Le vieil homme leur ébouriffa les cheveux avant de se tourner vers les trois autres.

- Aber, voici Gwyldann et Zark, nos compagnons, et le Prince Isaac. Je vous présente Aberfort, un ancien qui siège au conseil du village. Il s’occupait de nous avec notre gouvernante.

- Si moi je suis un ancien, répliqua le plus vieux avec un rire dans la voix. Vous, vous n’êtes encore que des bébés.

Il leur serra la main avec un sourire chaleureux et s’inclina devant le Prince.

- Nous nous demandions tous quand vous viendriez nous voir, Votre Altesse.

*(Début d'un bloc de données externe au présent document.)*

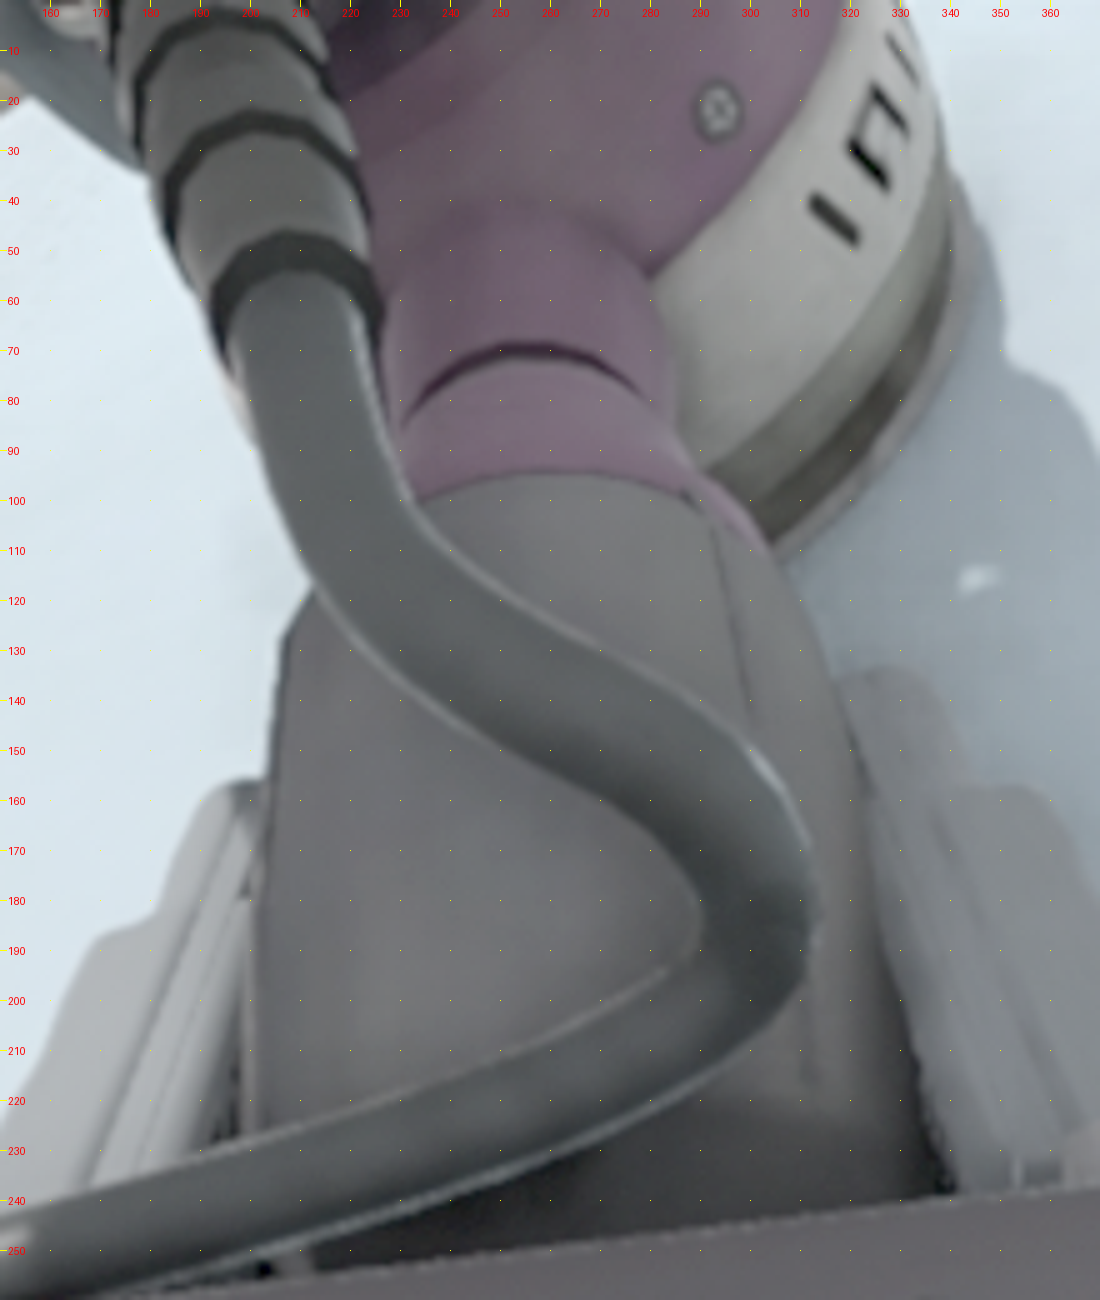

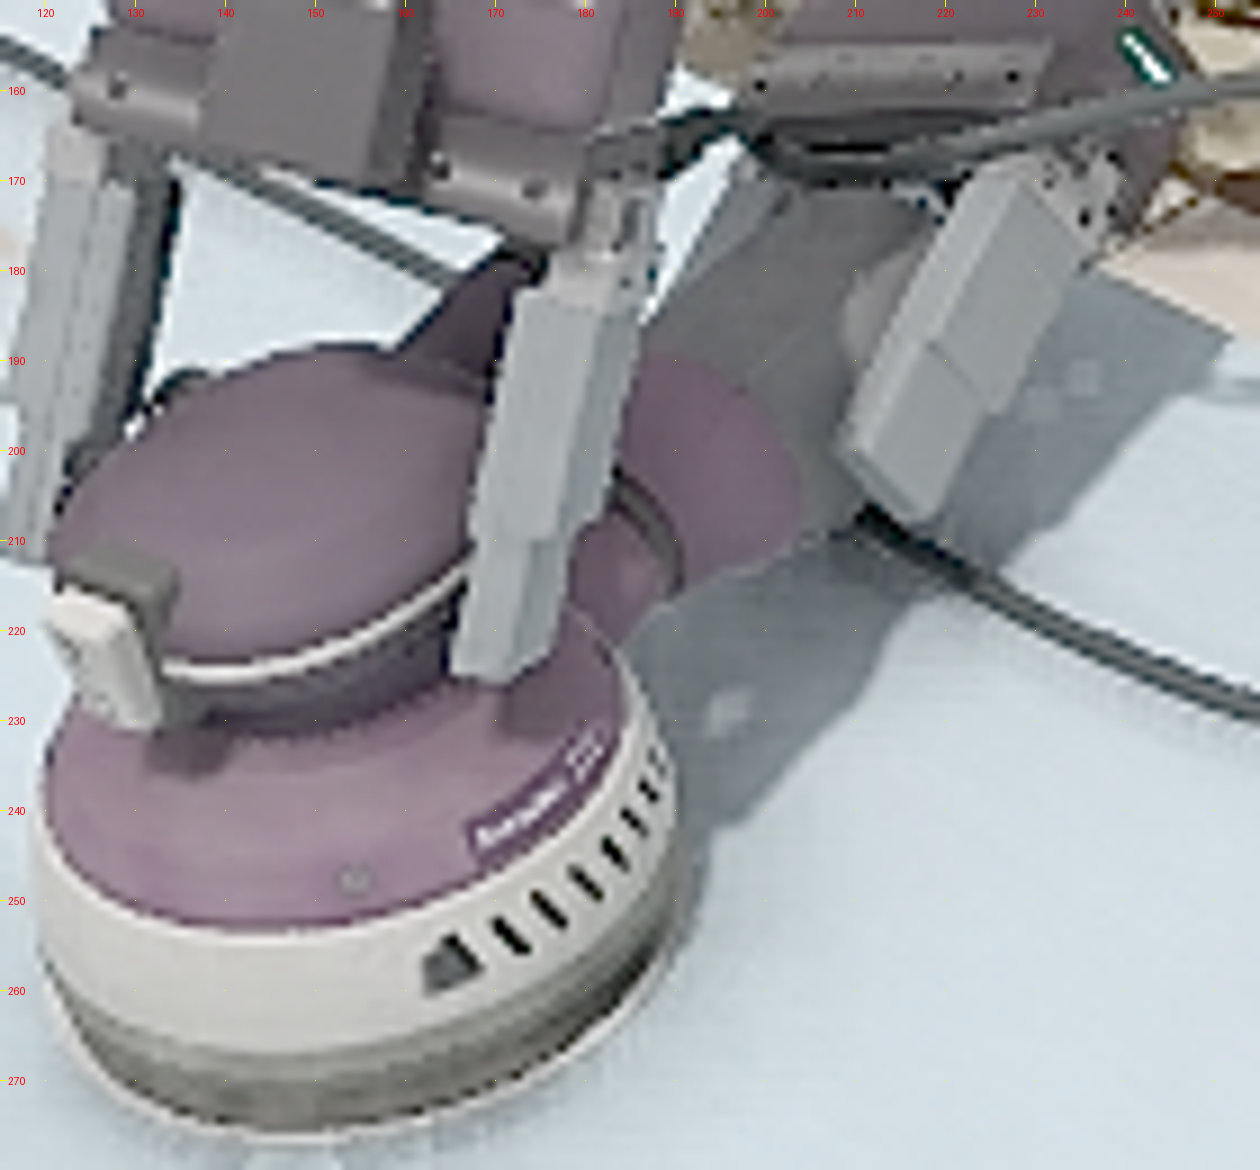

-Pardonnez-moi d'avoir tant tardé, lui répondit Isaac en inclinant la tête vers le vieil homme.

-Lithbeth vous attend, rappella Caleb, quelques pas en avant. Ne la faîtes pas languir plus longtemps.

En quelques enjambées, mais toujours en saluant tout le monde, le groupe le rejoingnit. De plate-forment en passerelles, de passerelles en plate-formes , ils atteignirent celle où se trouvait la demeure de la gouverneure

D'un mouvement de tête de Caleb, les deux gardes en faction ouvrirent la grande porte menant au manoir à l'interieur.